Obesity may negatively affect kidney function in people with type 2 diabetes, particularly in women, according to a new study published in the Endocrine Society's Journal of Clinical Endocrinology & Metabolism.
Diabetic nephropathy, or the deterioration of kidney function in people with diabetes, is caused by high blood pressure and high blood sugar. Approximately one in three adults with diabetes has chronic kidney disease, and kidney diseases are the ninth leading cause of death in the United States. Kidney disease progresses over time to end-stage renal disease, and people with end-stage kidney disease often need a kidney transplant to stay alive.
Our research highlights how obesity contributes to the incidence and progression of diabetic nephropathy in people with type 2 diabetes, especially for women. Managing your blood pressure and blood sugar may not be enough to slow the progression to end stage renal disease, and our study shows how important it is for people with diabetes to also manage their weight."

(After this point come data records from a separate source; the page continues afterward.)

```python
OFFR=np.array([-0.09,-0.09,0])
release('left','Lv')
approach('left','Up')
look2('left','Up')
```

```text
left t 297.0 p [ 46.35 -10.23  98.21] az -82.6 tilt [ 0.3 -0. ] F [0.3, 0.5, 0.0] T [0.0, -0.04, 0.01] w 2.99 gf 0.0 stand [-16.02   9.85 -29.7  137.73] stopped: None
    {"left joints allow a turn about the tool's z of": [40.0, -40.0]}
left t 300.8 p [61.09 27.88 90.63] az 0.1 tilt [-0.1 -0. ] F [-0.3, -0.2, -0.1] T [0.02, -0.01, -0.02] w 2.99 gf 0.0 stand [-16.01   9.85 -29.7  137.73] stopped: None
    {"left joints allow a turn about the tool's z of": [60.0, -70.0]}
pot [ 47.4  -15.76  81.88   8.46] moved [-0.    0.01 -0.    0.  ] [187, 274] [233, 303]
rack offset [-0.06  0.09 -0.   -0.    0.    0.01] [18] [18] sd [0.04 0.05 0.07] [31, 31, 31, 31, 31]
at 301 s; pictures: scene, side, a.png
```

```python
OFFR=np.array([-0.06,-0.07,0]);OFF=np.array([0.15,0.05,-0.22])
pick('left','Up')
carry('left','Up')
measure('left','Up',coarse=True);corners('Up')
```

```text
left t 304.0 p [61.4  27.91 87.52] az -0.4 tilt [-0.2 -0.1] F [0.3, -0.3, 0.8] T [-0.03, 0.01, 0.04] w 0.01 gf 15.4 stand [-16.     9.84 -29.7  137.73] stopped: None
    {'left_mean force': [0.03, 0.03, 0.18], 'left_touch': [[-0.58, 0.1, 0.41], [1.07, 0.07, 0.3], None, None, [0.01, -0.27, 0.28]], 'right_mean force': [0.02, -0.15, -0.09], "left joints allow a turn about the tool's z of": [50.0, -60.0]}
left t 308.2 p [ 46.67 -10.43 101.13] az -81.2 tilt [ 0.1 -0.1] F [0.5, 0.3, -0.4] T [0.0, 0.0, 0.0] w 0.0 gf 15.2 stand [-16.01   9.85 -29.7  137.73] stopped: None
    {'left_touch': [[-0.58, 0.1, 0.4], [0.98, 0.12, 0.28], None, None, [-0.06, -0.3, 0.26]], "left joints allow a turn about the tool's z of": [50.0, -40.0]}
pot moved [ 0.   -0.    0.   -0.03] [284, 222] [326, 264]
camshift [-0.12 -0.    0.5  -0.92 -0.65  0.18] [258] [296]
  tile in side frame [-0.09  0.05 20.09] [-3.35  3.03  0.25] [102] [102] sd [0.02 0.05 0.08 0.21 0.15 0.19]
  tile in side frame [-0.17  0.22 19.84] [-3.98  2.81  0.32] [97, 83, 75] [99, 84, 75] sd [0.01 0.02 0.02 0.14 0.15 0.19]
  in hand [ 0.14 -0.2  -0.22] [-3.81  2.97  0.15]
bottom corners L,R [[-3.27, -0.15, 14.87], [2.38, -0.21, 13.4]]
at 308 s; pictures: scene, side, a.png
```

Zhi-Hong Liu, M.D., Jinling Hospital and Nanjing University School of Medicine in Nanjing, China
The researchers analyzed body mass index data from 158,284 East Asian adults from the BioBank Japan Project. Genetic evidence showed that higher body mass index levels were associated with an increased risk of diabetic kidney disease and decreased kidney filtration rate levels in 3,972 people with type 2 diabetes. Body mass index was not causally associated with increased levels of protein in the urine. Women with obesity and type 2 diabetes had a greater risk of diabetic kidney disease than men.
"People with diabetes and obesity should have their kidneys checked more often as they are at high risk, and while chronic kidney disease has no cure, early detection and obesity treatment could slow the progression to end-stage kidney disease," Liu said.
Lu, J., et al. (2022) Body Mass Index and Risk of Diabetic Nephropathy: A Mendelian Randomization Study. The Journal of Clinical Endocrinology & Metabolism. doi.org/10.1210/clinem/dgac057.